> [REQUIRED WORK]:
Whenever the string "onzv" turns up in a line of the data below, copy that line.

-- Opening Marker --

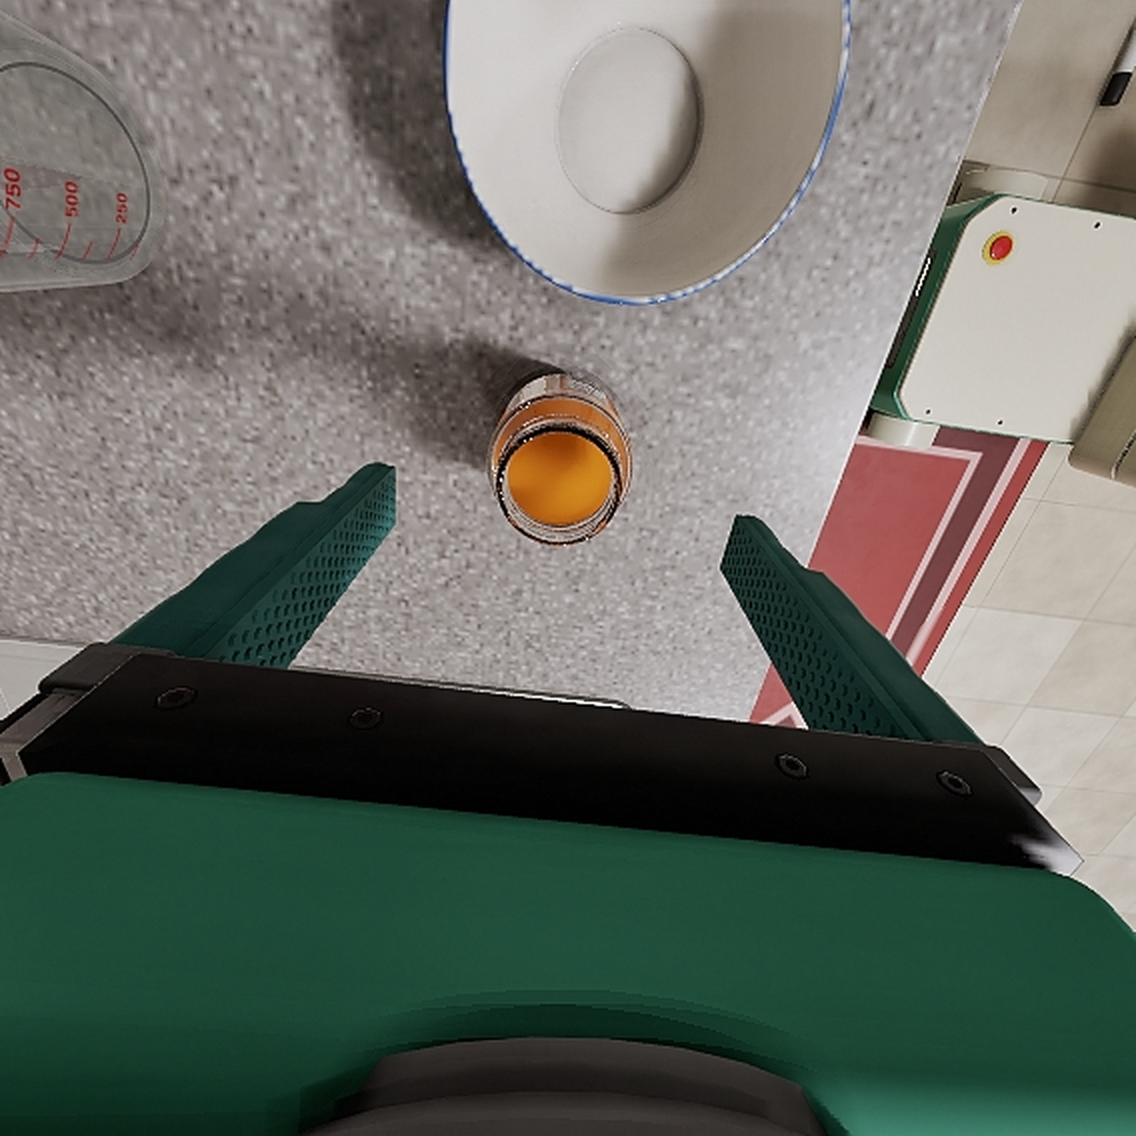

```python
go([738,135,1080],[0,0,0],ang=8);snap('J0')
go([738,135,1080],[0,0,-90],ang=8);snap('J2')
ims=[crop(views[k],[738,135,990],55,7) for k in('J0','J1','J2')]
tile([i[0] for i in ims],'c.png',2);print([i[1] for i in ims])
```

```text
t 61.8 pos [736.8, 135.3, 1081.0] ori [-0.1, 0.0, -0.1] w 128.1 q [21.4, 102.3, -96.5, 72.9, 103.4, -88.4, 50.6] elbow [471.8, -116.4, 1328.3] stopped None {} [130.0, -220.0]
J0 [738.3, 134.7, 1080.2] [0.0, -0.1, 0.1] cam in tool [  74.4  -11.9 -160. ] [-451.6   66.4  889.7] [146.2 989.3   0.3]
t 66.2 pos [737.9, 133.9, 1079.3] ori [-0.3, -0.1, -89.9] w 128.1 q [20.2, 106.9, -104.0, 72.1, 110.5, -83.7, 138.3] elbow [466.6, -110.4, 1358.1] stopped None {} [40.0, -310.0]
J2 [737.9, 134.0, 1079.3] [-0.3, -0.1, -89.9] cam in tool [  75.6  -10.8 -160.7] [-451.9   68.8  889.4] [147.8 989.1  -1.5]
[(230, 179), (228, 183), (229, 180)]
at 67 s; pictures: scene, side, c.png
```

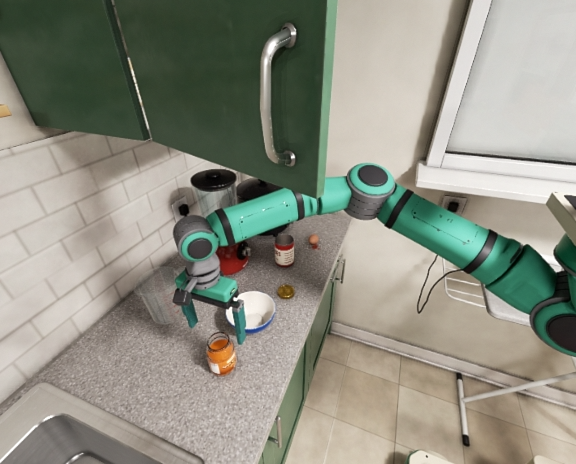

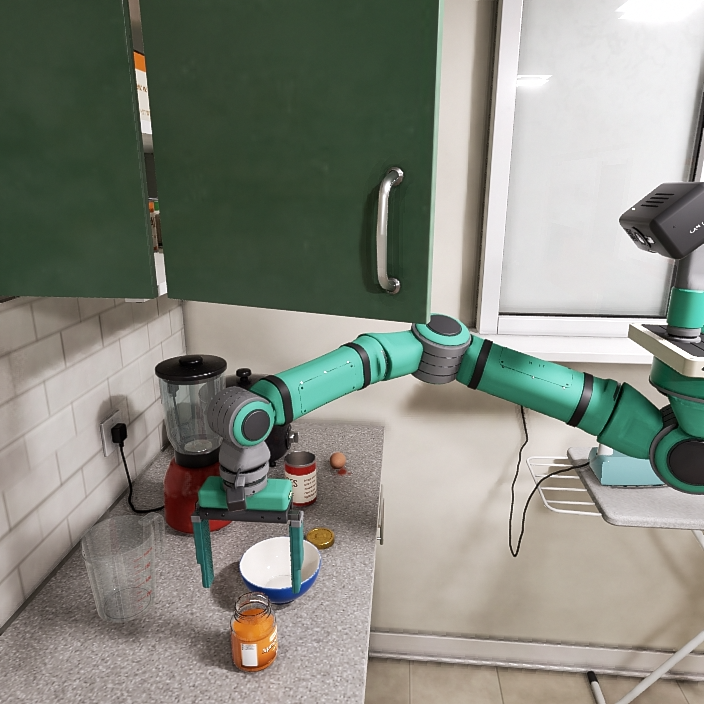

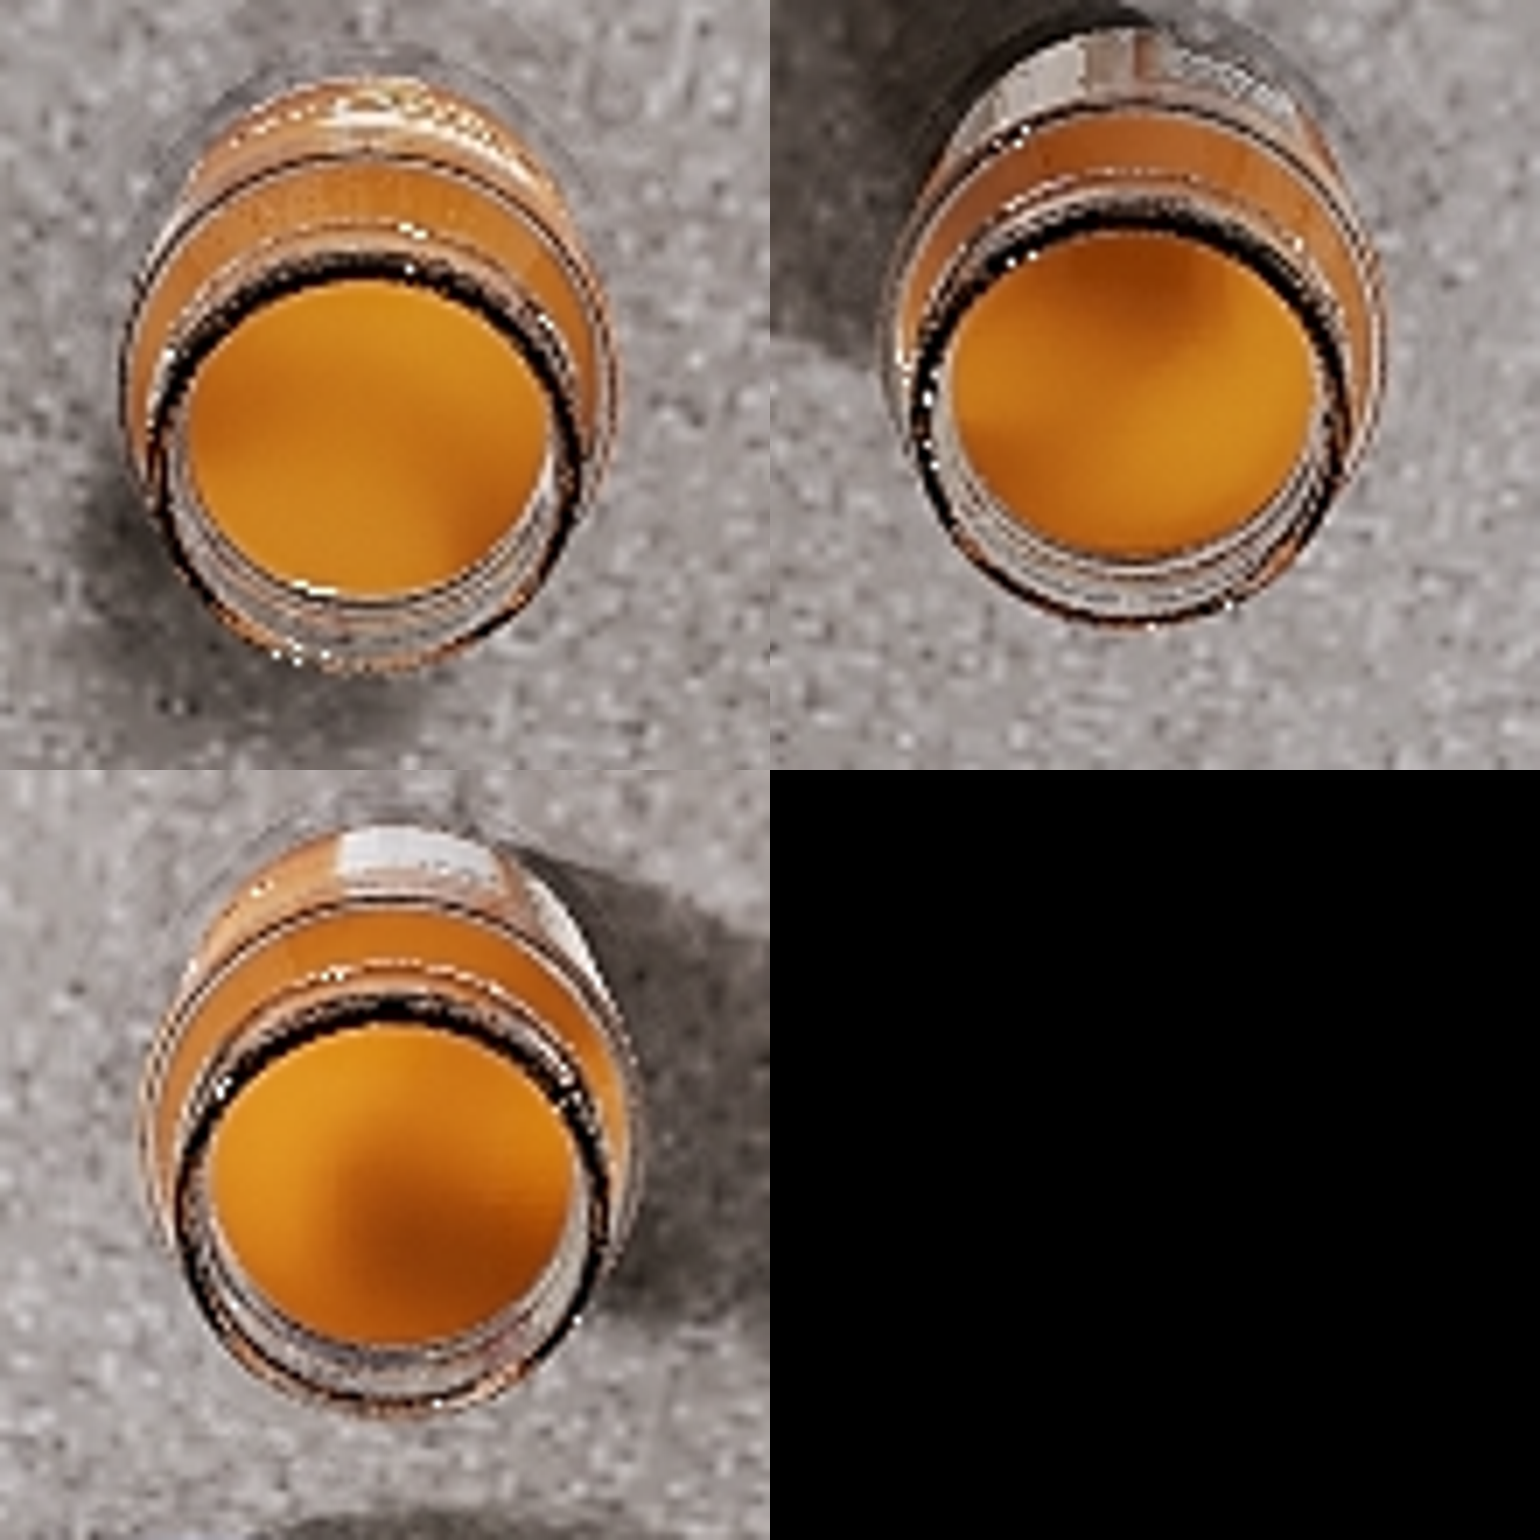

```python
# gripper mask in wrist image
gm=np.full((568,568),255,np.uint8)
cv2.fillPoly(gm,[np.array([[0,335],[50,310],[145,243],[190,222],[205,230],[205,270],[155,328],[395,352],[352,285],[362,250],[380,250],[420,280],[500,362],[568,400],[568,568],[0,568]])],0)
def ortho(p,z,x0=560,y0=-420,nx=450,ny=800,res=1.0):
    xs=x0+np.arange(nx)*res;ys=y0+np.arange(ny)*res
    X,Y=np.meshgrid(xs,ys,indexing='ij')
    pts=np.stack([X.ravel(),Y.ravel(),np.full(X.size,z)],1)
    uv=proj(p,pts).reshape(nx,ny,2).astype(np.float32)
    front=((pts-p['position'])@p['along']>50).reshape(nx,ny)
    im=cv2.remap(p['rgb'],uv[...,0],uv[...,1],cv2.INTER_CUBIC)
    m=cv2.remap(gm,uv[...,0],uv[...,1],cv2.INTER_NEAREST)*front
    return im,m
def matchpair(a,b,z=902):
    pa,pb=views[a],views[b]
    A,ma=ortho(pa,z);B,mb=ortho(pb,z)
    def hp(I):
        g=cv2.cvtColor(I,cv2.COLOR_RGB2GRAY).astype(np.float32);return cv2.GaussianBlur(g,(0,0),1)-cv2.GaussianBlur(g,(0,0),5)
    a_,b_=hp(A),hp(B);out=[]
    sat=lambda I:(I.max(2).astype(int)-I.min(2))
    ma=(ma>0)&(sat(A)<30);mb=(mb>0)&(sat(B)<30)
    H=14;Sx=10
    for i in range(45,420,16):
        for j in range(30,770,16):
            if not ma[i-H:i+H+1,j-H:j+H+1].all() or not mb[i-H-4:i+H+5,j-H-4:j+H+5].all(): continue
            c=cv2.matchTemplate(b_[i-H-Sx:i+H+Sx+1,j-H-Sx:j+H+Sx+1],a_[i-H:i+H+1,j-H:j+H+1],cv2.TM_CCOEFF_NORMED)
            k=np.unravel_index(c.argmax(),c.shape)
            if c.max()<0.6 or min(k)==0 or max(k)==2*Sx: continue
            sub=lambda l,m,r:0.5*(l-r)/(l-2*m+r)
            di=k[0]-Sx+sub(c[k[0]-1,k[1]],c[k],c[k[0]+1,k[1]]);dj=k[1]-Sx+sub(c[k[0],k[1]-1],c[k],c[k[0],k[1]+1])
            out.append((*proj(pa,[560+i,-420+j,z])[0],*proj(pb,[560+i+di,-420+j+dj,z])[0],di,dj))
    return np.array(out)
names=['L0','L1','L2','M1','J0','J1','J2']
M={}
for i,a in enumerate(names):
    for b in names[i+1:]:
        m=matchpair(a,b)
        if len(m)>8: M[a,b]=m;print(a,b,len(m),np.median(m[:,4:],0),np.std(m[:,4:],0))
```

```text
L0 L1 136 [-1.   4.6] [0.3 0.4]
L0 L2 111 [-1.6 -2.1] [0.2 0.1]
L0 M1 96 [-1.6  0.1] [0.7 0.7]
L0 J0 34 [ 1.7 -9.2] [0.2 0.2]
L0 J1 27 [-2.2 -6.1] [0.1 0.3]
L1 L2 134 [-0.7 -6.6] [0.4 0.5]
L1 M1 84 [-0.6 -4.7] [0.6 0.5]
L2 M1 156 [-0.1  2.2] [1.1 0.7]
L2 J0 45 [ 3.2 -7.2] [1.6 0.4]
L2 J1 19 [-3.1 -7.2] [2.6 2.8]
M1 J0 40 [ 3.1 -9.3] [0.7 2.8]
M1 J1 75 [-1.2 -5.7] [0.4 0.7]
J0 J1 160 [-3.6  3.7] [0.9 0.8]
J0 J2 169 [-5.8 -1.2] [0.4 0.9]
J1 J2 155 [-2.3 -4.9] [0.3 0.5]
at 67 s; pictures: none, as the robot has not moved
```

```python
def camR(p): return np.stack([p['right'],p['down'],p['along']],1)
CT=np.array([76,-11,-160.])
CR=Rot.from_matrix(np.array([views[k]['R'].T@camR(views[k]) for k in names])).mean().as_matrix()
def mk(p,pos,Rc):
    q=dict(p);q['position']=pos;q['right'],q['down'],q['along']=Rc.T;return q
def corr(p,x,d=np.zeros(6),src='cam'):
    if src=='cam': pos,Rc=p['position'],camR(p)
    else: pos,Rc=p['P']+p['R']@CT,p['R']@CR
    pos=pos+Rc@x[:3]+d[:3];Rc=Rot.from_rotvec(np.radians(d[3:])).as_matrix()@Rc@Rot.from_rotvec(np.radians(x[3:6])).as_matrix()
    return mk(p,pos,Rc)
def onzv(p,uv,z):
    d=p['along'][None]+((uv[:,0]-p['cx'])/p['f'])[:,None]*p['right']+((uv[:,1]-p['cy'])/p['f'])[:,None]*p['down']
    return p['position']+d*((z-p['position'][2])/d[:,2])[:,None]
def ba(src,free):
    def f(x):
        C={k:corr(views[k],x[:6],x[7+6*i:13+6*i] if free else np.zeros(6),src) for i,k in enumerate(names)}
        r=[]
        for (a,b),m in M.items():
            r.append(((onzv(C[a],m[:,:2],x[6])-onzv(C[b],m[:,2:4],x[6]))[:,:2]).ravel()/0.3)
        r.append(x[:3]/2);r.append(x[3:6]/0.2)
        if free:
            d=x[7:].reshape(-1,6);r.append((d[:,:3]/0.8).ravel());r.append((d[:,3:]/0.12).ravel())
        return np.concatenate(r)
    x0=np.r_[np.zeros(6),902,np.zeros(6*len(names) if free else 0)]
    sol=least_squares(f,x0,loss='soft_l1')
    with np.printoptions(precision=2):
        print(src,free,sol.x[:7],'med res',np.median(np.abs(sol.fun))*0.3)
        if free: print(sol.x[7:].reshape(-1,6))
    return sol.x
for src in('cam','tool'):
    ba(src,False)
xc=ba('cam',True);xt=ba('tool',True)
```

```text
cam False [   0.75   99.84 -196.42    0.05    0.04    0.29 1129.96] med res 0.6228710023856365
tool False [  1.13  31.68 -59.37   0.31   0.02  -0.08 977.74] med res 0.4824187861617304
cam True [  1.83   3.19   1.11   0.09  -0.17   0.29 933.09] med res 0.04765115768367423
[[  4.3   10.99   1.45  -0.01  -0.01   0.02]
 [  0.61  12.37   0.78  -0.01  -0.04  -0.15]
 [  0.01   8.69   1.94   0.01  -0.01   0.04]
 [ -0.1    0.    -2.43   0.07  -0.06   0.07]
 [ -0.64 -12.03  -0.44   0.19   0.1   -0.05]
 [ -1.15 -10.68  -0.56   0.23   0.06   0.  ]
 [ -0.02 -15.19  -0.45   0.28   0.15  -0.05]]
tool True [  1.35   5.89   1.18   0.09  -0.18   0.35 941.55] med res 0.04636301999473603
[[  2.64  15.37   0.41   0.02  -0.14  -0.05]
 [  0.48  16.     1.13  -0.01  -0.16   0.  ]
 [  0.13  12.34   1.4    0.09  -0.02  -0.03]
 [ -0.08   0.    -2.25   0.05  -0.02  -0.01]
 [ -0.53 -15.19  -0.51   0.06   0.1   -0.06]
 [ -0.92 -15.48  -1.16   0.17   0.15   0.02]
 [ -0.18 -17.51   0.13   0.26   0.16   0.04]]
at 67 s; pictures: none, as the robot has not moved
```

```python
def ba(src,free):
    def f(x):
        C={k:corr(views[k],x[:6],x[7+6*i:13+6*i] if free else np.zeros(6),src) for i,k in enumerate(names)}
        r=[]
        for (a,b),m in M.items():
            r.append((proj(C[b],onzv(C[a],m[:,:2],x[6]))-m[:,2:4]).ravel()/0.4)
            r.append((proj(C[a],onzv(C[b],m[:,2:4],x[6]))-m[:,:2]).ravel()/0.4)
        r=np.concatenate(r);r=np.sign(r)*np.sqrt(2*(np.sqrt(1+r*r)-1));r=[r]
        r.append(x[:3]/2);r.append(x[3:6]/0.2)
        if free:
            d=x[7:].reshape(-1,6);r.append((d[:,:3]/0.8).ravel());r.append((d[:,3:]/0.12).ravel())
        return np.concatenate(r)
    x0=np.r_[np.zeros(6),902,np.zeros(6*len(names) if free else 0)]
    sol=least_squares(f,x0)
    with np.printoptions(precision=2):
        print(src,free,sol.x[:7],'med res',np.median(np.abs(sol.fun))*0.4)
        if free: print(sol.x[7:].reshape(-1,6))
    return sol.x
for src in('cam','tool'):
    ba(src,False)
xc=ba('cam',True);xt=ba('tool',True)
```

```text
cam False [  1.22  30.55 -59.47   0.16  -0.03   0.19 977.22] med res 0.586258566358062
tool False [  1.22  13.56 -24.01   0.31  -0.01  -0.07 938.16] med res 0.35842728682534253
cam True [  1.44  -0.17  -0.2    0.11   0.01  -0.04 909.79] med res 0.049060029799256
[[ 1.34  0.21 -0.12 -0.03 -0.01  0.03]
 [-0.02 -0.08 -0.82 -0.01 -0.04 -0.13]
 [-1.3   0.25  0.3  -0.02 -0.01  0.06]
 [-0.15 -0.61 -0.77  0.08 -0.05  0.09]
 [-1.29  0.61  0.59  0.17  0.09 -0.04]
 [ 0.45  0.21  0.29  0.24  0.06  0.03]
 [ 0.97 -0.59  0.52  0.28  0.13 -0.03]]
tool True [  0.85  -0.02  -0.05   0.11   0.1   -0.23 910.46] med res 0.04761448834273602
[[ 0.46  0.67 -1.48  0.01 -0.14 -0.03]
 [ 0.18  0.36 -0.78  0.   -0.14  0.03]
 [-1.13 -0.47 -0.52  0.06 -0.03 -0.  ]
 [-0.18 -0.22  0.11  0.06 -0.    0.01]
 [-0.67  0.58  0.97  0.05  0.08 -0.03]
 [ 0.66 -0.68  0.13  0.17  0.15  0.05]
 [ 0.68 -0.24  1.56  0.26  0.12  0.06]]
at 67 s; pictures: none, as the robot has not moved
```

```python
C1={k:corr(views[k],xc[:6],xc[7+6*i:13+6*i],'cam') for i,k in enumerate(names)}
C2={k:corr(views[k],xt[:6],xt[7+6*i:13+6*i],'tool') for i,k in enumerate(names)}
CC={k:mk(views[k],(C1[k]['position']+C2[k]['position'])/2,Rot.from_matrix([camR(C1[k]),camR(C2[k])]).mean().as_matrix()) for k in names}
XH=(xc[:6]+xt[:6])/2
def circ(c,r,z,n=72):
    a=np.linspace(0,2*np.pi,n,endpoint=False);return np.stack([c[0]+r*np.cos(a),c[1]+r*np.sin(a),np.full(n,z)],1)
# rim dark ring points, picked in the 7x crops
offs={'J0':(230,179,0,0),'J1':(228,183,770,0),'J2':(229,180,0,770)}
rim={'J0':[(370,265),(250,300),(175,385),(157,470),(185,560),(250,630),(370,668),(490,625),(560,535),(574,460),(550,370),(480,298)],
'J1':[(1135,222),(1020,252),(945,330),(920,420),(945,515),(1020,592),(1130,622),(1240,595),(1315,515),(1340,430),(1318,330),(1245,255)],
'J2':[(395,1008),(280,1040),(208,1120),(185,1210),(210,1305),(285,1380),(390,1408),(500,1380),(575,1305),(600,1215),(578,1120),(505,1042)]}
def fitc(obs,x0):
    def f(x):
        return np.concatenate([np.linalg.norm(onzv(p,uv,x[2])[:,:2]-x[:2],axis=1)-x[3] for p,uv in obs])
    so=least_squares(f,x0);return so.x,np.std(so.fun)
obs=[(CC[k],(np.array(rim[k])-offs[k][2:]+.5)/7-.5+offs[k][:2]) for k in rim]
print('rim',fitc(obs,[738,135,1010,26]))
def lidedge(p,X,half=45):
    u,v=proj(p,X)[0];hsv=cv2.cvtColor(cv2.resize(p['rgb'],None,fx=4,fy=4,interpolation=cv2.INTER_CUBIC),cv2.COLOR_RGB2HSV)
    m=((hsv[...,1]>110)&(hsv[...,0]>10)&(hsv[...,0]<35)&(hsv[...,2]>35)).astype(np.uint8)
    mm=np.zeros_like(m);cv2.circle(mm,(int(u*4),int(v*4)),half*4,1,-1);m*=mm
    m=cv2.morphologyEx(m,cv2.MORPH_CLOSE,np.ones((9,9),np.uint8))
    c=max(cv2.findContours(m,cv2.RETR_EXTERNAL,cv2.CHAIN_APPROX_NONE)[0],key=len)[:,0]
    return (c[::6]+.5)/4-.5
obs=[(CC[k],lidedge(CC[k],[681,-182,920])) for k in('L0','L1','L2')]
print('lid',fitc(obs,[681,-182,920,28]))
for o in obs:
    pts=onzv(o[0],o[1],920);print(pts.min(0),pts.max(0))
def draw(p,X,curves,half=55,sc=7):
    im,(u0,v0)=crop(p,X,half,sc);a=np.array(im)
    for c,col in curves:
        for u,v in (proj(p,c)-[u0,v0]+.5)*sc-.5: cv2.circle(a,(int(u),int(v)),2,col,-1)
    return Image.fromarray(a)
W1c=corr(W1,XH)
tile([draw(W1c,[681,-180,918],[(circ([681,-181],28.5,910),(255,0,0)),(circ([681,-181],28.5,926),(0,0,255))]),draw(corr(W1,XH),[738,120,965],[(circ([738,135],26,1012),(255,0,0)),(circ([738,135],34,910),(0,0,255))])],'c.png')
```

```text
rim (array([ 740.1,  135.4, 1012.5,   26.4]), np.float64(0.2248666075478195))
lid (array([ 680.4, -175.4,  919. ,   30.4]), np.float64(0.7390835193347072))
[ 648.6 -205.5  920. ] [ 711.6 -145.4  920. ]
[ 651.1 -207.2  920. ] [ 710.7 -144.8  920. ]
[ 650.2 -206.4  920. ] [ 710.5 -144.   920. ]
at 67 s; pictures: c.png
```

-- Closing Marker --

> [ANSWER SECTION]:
def onzv(p,uv,z):
            r.append(((onzv(C[a],m[:,:2],x[6])-onzv(C[b],m[:,2:4],x[6]))[:,:2]).ravel()/0.3)
            r.append((proj(C[b],onzv(C[a],m[:,:2],x[6]))-m[:,2:4]).ravel()/0.4)
            r.append((proj(C[a],onzv(C[b],m[:,2:4],x[6]))-m[:,:2]).ravel()/0.4)
        return np.concatenate([np.linalg.norm(onzv(p,uv,x[2])[:,:2]-x[:2],axis=1)-x[3] for p,uv in obs])
    pts=onzv(o[0],o[1],920);print(pts.min(0),pts.max(0))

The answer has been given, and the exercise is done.